On the Weyl problem for complete surfaces in the hyperbolic and anti-de Sitter spaces

The classical Weyl problem (solved by Lewy, Alexandrov, Pogorelov, and others) asks whether any metric of curvature K≥0 on the sphere is induced on the boundary of a unique convex body in $\R^3$. The answer was extended to surfaces in hyperbolic space by Alexandrov in the 1950s, and a ``dual'' statement, describing convex bodies in terms of the third fundamental form of their boundary (e.g. their dihedral angles, for an ideal polyhedron) was later proved.
We describe three conjectural generalizations of the Weyl problem in $\HH^3$ and its dual to unbounded convex subsets and convex surfaces, in ways that are relevant to contemporary geometry since a number of recent results and well-known open problems can be considered as special cases.
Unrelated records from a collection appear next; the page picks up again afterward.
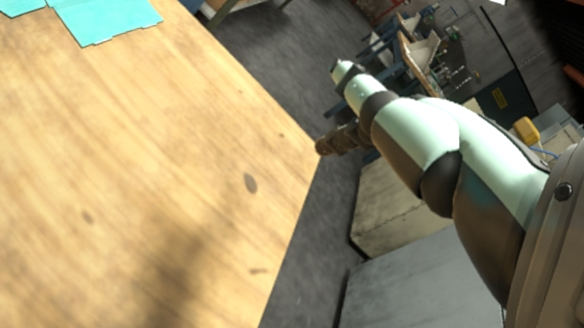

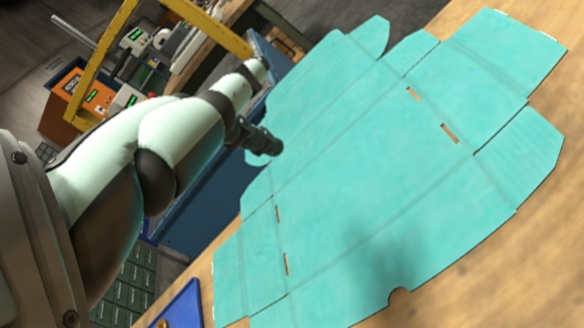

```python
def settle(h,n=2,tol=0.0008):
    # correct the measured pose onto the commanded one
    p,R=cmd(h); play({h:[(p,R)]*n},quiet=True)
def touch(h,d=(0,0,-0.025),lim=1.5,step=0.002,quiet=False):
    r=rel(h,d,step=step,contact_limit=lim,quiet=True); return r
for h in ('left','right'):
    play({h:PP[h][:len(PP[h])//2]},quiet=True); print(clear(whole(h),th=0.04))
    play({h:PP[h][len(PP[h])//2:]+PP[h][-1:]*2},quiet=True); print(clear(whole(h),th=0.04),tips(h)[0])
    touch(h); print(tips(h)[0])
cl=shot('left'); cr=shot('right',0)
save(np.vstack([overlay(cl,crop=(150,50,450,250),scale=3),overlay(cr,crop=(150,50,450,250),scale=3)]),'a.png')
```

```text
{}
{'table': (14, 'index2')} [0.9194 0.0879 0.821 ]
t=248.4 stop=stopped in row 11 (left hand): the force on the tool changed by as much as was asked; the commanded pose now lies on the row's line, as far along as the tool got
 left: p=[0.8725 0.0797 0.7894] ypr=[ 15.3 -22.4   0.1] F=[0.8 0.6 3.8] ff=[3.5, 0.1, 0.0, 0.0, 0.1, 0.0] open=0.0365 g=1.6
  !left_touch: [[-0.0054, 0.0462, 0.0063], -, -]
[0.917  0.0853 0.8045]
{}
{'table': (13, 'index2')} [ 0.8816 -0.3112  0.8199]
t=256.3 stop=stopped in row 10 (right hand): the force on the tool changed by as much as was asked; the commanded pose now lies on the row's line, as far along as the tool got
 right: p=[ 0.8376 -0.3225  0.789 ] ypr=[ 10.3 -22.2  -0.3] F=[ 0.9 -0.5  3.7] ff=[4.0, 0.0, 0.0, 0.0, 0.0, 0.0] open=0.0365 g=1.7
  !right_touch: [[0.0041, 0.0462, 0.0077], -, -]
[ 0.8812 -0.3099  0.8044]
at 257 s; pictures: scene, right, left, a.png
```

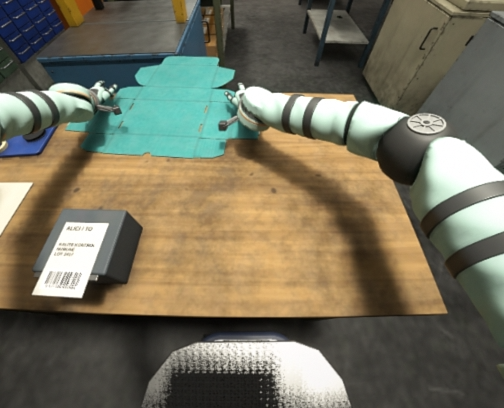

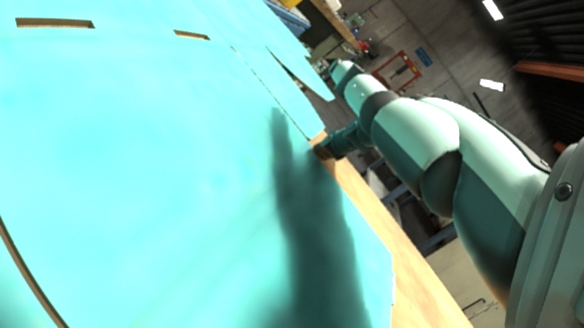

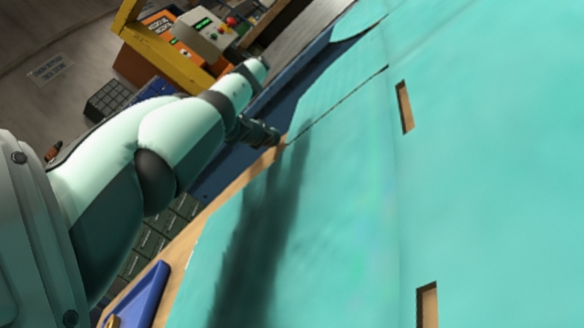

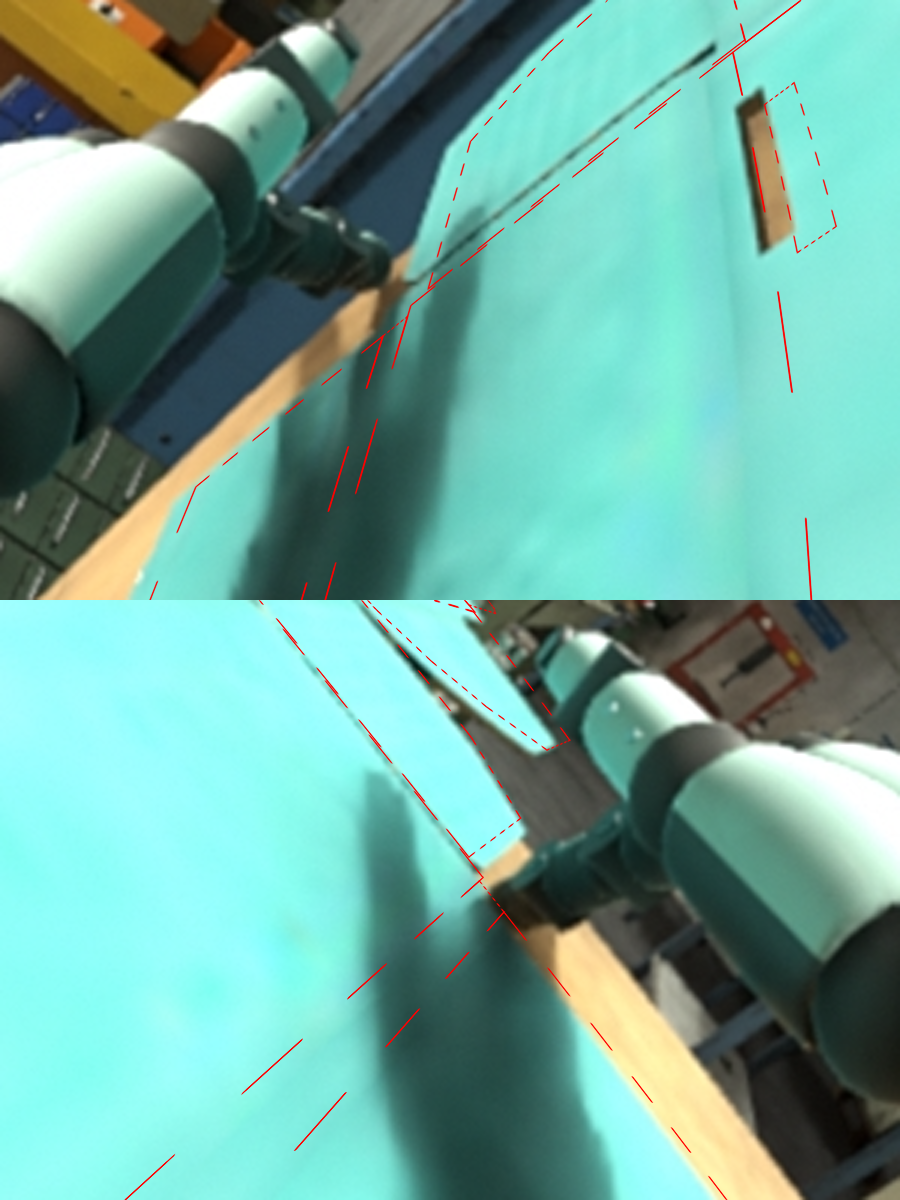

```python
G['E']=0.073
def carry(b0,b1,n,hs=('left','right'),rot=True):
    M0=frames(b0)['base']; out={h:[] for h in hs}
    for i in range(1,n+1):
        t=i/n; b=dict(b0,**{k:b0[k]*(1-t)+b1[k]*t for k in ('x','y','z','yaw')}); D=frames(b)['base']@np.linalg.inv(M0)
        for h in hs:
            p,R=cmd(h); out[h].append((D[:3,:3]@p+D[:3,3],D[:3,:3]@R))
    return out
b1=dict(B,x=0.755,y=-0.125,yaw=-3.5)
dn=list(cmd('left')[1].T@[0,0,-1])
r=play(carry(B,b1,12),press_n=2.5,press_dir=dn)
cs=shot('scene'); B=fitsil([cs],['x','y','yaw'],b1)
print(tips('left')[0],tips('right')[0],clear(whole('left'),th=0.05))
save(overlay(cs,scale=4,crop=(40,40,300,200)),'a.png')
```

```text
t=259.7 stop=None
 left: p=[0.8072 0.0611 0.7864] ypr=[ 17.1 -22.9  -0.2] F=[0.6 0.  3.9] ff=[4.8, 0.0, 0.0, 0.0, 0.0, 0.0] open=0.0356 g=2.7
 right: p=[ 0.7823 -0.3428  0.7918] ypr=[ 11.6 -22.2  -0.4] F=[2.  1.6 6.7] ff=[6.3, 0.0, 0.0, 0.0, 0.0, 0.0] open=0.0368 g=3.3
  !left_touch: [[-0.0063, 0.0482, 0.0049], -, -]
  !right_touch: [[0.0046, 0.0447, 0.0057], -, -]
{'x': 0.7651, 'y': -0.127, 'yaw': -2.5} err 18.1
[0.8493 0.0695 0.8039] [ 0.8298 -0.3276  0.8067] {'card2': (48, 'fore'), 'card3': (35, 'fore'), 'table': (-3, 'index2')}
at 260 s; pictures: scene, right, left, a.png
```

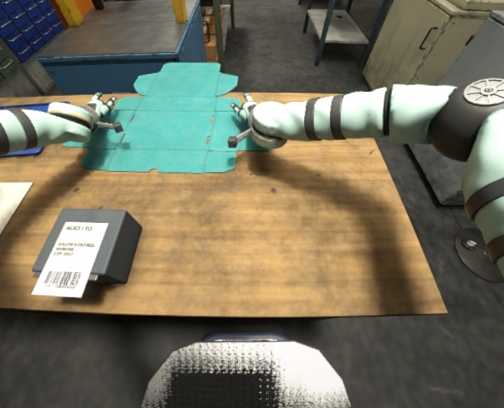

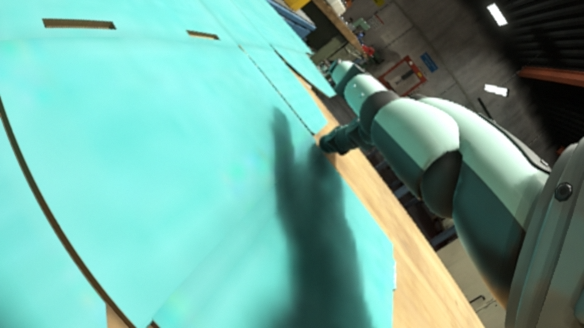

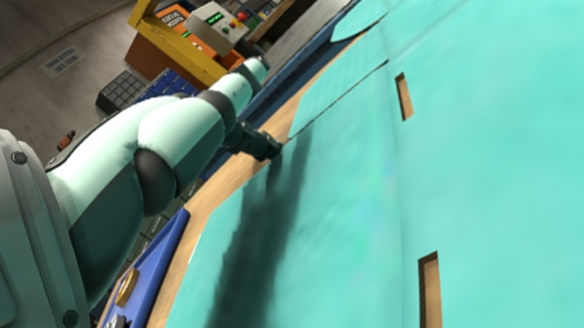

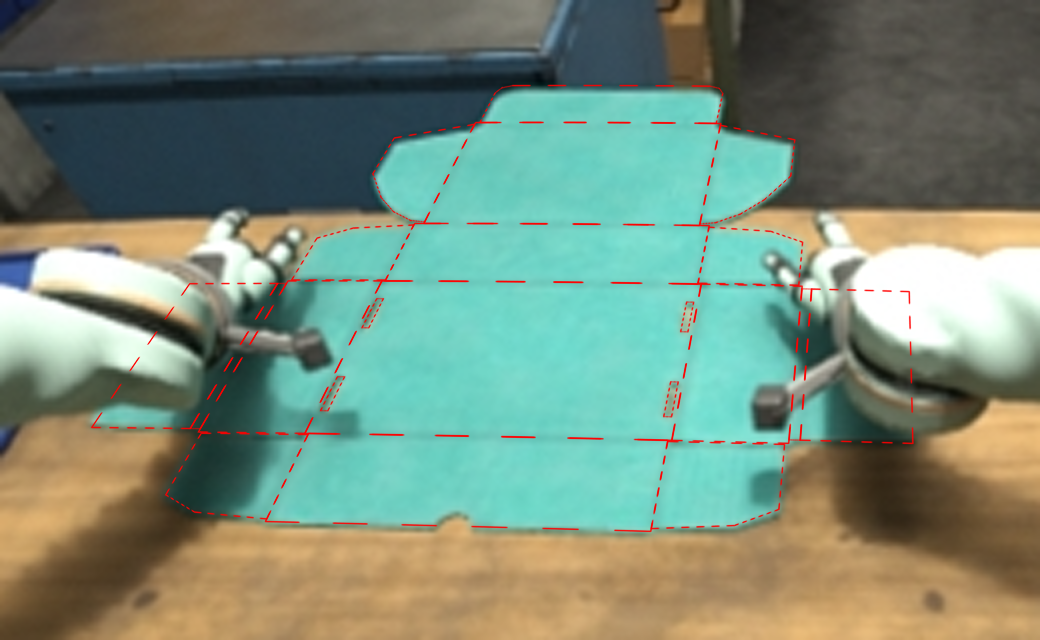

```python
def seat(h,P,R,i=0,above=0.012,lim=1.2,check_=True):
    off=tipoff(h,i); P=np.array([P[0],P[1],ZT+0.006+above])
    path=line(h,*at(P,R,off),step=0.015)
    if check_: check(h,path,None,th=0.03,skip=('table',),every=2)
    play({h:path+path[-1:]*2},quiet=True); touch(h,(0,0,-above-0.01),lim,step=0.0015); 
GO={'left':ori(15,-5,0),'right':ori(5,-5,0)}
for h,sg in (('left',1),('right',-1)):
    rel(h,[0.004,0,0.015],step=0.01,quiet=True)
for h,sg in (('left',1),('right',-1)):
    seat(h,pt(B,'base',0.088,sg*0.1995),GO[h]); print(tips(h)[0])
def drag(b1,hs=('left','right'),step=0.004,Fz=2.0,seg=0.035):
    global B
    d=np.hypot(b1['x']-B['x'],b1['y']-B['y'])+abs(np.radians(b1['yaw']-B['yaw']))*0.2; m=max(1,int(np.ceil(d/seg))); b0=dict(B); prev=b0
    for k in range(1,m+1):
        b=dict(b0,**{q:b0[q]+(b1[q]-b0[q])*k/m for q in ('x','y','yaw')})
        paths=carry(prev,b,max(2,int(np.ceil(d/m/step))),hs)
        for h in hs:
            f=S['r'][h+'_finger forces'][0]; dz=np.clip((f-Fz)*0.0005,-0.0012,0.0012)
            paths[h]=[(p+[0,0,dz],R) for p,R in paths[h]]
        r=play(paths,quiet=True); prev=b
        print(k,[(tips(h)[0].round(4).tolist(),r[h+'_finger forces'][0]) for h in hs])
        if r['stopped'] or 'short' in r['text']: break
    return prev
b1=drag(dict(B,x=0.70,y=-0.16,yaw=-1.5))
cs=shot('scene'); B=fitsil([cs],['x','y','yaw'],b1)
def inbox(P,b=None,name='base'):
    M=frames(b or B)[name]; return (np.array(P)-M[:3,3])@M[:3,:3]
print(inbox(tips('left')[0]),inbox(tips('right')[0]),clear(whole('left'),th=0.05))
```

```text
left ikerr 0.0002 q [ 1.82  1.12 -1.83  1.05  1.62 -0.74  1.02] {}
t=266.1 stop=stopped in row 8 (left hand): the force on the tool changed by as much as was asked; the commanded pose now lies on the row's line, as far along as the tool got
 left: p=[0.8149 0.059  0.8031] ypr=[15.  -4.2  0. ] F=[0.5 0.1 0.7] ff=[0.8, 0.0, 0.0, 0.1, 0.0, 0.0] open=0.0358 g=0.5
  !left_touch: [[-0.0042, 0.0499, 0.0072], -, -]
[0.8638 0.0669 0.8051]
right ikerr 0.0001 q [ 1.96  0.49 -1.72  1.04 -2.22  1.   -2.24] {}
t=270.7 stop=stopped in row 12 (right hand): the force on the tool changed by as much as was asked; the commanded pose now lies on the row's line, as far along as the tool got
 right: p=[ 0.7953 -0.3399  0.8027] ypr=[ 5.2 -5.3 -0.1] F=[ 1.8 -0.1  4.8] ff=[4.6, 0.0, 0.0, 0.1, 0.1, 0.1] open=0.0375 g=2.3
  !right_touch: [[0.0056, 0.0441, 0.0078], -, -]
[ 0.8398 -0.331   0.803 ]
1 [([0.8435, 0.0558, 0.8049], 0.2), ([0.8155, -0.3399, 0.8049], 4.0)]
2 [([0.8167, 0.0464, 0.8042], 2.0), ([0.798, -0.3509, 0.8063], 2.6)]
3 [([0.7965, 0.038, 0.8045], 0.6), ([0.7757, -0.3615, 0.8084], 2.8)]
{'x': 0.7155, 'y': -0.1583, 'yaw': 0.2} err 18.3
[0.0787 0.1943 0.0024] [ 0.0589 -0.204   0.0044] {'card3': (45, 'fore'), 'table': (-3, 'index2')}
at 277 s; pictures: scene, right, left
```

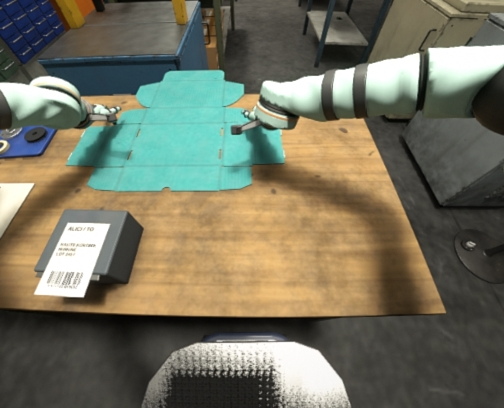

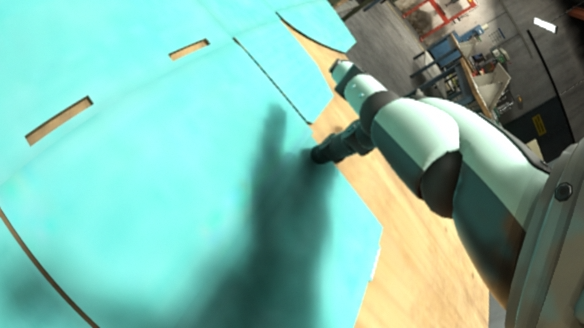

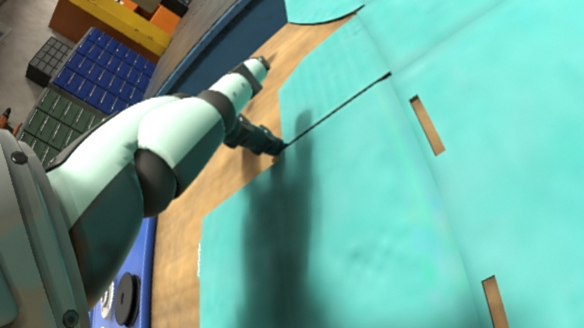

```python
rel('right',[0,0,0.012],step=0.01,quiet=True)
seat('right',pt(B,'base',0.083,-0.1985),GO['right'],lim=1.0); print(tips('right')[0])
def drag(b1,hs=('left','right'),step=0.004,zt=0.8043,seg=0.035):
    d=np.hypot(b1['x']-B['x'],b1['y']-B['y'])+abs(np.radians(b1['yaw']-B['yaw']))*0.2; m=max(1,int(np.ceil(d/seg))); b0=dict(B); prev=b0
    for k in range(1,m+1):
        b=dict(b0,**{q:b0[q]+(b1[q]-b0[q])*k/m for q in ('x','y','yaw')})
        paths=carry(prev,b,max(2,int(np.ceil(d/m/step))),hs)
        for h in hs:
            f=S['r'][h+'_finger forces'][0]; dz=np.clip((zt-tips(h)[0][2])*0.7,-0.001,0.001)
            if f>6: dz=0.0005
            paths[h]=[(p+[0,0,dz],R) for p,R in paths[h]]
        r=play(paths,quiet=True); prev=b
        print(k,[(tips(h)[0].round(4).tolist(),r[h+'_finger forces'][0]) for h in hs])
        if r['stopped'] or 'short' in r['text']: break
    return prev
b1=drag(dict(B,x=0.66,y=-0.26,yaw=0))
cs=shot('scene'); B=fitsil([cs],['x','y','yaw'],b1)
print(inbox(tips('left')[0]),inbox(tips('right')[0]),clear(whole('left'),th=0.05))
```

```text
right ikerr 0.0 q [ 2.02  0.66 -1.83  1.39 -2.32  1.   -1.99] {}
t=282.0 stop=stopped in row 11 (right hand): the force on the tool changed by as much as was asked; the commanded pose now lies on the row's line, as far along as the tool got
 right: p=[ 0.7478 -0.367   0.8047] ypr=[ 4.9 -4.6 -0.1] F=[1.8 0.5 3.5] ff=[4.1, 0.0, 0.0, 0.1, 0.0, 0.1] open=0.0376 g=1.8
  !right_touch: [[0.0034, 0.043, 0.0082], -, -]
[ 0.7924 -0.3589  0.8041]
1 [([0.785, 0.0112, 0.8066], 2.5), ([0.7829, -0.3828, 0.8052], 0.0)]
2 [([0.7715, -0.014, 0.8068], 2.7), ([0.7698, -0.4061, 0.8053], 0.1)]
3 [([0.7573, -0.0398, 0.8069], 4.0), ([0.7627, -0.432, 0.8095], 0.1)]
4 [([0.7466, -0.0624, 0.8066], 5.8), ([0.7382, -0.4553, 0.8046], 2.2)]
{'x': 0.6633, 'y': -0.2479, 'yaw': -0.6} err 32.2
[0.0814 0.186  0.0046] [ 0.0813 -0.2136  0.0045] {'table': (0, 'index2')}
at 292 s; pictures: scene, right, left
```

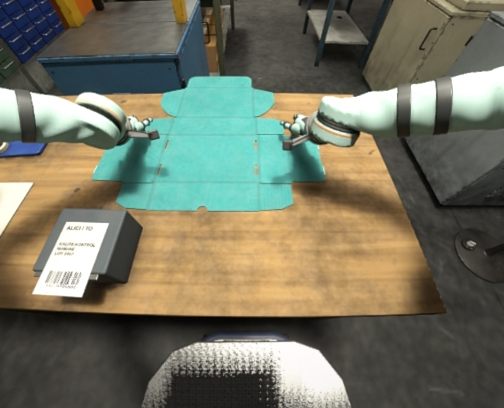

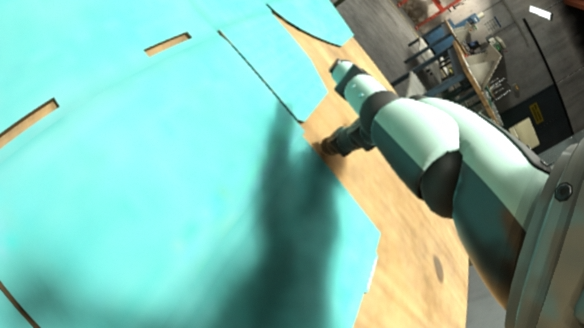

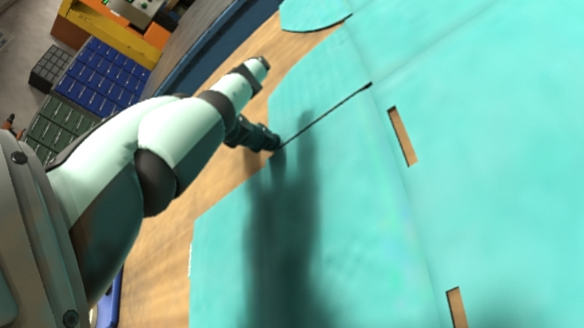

One focus is on convex domain having a ``thin'' asymptotic boundary, for instance a quasicircle -- this part of the problem is strongly related to the theory of Kleinian groups. A second direction is towards convex subsets with a ``thick'' ideal boundary, for instance a disjoint union of disks -- here one find connections to problems in complex analysis, such as the Koebe circle domain conjecture. A third direction is towards complete, convex disks of infinite area in $\HH^3$ and surfaces in hyperbolic ends -- with connections to questions on circle packings or grafting on the hyperbolic disk. Similar statements are proposed in anti-de Sitter geometry, a Lorentzian cousin of hyperbolic geometry where interesting new phenomena can occur, and in Minkowski and Half-pipe geometry. We also collect some partial new results mostly based on recent works.